BSA classes devote equal time to connection cues, body mechanics, and the genre’s Dominican roots. That trifecta resonates with younger students who want authenticity, not just a viral dip.
“In class I tell people, ‘Technique is how you respect your partner; musicality is how you respect the song,’” Guzman said during a recent podcast. The line distills his mission: elevate standards while keeping the dance welcoming.
Building inclusive, mindful spaces
Generation Z brings new expectations around consent, identity, and mental health. BSA’s code of conduct spells out everything from appropriate touch to gender-neutral role selection. Security staff mediate conflicts quickly, and workshop leaders open sessions with grounding exercises to calm nerves. These actions might sound small, yet they remove friction that once pushed many newcomers away.

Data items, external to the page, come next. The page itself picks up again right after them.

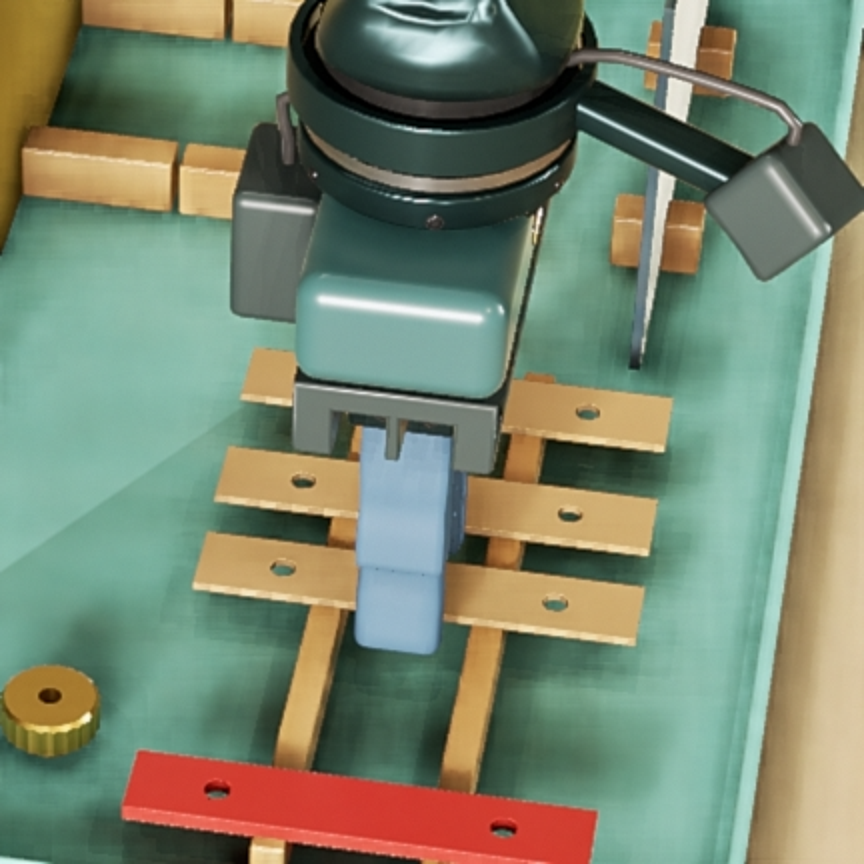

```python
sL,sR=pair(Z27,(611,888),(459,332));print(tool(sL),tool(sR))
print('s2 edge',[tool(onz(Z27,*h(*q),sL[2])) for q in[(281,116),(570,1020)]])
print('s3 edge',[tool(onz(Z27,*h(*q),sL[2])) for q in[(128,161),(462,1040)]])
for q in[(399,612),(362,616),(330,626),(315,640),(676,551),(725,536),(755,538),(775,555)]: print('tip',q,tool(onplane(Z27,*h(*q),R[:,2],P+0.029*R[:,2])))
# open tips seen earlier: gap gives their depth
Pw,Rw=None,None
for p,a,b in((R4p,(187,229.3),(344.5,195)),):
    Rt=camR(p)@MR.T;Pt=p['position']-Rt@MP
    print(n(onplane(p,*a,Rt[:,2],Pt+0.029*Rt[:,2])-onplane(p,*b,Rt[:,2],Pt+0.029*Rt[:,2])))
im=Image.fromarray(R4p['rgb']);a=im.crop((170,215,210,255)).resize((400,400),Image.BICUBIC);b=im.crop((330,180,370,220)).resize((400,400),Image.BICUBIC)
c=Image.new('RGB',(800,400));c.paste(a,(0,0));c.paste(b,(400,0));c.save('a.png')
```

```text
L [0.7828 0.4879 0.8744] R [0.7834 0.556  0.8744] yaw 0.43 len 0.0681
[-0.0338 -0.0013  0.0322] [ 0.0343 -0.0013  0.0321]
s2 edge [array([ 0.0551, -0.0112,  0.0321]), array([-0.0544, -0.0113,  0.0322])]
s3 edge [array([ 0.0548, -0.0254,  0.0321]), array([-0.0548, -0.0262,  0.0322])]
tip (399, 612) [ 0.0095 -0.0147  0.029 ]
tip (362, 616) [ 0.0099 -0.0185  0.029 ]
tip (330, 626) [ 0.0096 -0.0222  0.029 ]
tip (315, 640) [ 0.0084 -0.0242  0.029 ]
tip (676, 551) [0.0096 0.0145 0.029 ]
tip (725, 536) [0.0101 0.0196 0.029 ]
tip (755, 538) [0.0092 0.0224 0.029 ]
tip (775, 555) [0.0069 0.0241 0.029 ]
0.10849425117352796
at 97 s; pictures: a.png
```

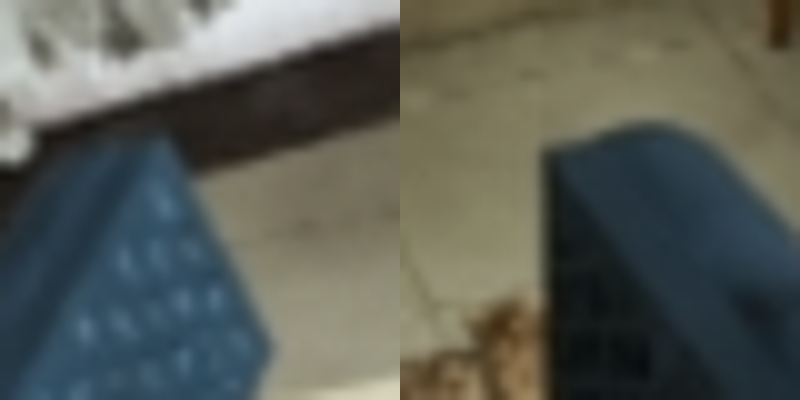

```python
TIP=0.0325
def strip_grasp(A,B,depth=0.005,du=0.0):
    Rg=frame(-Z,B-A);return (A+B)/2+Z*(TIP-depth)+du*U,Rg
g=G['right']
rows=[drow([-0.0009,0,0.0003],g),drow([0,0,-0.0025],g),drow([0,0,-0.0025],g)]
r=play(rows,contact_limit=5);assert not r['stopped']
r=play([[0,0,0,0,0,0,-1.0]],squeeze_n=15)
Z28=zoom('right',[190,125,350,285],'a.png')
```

Damian argues that such policies go beyond ethics; they future-proof the scene. Normalizing role fluidity in Latin dance widens its talent pool and invites richer musical interpretations. By acknowledging anxiety and overstimulation — common concerns for digital natives — events can retain dancers who might otherwise retreat after their first crowded social.
Latin dance has never stood still, and its next evolution is already spinning under disco lights from Houston to Helsinki. With a phone in every pocket and a festival on every calendar, the gap between discovery and mastery keeps shrinking.
Damian Guzman and Bachata Sensual America illustrate what happens when tradition listens, adapts, and leads with purpose. The result is a scene ready for whatever beat the next generation drops — and a future where social dancing feels more connected, inclusive, and alive than ever.